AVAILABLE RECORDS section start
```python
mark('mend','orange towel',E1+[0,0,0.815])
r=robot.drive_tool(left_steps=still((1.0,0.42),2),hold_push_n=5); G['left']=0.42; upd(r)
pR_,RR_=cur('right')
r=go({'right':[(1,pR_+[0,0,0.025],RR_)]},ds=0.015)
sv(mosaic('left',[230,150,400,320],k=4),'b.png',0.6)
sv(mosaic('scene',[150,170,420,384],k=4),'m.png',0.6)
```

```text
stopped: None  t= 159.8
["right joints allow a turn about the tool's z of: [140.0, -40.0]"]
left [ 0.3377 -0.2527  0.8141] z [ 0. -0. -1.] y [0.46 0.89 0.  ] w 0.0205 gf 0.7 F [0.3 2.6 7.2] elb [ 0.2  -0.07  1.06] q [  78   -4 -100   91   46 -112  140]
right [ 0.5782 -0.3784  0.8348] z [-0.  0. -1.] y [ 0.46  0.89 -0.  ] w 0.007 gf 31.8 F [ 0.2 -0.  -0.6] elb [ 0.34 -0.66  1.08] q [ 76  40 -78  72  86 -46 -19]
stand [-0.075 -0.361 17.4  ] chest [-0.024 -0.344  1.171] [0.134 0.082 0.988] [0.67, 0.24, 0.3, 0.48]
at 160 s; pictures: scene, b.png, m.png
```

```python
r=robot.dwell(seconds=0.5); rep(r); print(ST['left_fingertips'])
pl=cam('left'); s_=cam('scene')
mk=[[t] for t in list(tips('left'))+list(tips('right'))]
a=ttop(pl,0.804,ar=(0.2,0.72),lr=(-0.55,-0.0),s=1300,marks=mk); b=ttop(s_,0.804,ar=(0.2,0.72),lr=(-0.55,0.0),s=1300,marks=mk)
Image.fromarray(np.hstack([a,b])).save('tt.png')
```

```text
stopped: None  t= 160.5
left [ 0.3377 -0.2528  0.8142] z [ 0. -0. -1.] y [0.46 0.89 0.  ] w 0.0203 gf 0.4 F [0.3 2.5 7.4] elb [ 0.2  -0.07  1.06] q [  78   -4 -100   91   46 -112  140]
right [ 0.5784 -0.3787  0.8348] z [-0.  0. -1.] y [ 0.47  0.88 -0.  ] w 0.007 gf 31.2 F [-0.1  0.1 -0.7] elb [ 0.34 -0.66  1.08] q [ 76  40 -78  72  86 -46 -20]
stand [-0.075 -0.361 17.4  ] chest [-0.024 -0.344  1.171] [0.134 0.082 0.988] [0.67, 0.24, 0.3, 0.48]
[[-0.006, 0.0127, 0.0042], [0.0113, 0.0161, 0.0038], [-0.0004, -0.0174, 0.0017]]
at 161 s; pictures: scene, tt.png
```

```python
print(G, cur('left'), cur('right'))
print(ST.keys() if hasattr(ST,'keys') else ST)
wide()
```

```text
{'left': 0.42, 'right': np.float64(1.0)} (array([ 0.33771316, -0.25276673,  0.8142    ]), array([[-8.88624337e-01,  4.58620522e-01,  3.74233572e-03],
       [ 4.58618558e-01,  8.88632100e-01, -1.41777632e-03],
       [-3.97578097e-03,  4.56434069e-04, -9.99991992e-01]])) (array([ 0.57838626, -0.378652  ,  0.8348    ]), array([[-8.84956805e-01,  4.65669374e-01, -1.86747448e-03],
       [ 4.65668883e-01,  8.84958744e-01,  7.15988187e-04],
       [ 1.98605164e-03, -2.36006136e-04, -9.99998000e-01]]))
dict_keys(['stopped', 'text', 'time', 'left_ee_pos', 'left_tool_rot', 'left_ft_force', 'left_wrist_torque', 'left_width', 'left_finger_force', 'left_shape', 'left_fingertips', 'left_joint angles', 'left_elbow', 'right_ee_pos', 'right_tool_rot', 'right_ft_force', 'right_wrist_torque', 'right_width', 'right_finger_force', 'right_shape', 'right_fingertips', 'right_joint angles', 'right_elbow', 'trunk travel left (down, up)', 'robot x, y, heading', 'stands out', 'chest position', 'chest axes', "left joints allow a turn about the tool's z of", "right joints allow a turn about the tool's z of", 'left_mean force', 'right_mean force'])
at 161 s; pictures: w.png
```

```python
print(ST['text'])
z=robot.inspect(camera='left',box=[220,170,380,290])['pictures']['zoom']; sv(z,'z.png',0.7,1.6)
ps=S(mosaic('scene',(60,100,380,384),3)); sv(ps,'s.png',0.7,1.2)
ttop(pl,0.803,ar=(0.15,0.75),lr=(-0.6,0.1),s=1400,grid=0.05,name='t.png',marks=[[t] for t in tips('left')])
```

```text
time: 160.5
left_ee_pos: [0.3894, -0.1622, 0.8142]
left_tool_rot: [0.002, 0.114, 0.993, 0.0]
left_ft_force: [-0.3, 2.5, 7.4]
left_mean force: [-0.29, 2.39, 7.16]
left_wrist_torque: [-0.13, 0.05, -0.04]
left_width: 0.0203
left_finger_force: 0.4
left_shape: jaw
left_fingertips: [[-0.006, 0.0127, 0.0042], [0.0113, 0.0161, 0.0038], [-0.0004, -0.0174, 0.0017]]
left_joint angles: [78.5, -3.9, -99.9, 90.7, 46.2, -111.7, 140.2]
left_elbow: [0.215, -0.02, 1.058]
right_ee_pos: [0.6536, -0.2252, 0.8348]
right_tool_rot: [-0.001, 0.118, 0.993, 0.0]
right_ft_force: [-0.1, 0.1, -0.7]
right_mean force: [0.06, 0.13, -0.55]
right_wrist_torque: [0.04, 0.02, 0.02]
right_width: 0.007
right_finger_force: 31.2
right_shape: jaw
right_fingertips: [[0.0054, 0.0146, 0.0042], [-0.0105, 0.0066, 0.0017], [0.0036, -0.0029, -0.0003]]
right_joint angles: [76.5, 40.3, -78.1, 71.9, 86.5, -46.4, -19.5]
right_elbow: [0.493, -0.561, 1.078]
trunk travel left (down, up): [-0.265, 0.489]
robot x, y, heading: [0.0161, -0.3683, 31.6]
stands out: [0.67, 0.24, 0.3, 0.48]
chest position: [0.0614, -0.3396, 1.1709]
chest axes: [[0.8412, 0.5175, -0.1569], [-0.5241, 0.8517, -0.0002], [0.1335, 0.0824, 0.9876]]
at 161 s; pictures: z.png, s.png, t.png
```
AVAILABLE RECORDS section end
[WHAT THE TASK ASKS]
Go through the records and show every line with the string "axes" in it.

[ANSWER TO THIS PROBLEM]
dict_keys(['stopped', 'text', 'time', 'left_ee_pos', 'left_tool_rot', 'left_ft_force', 'left_wrist_torque', 'left_width', 'left_finger_force', 'left_shape', 'left_fingertips', 'left_joint angles', 'left_elbow', 'right_ee_pos', 'right_tool_rot', 'right_ft_force', 'right_wrist_torque', 'right_width', 'right_finger_force', 'right_shape', 'right_fingertips', 'right_joint angles', 'right_elbow', 'trunk travel left (down, up)', 'robot x, y, heading', 'stands out', 'chest position', 'chest axes', "left joints allow a turn about the tool's z of", "right joints allow a turn about the tool's z of", 'left_mean force', 'right_mean force'])
chest axes: [[0.8412, 0.5175, -0.1569], [-0.5241, 0.8517, -0.0002], [0.1335, 0.0824, 0.9876]]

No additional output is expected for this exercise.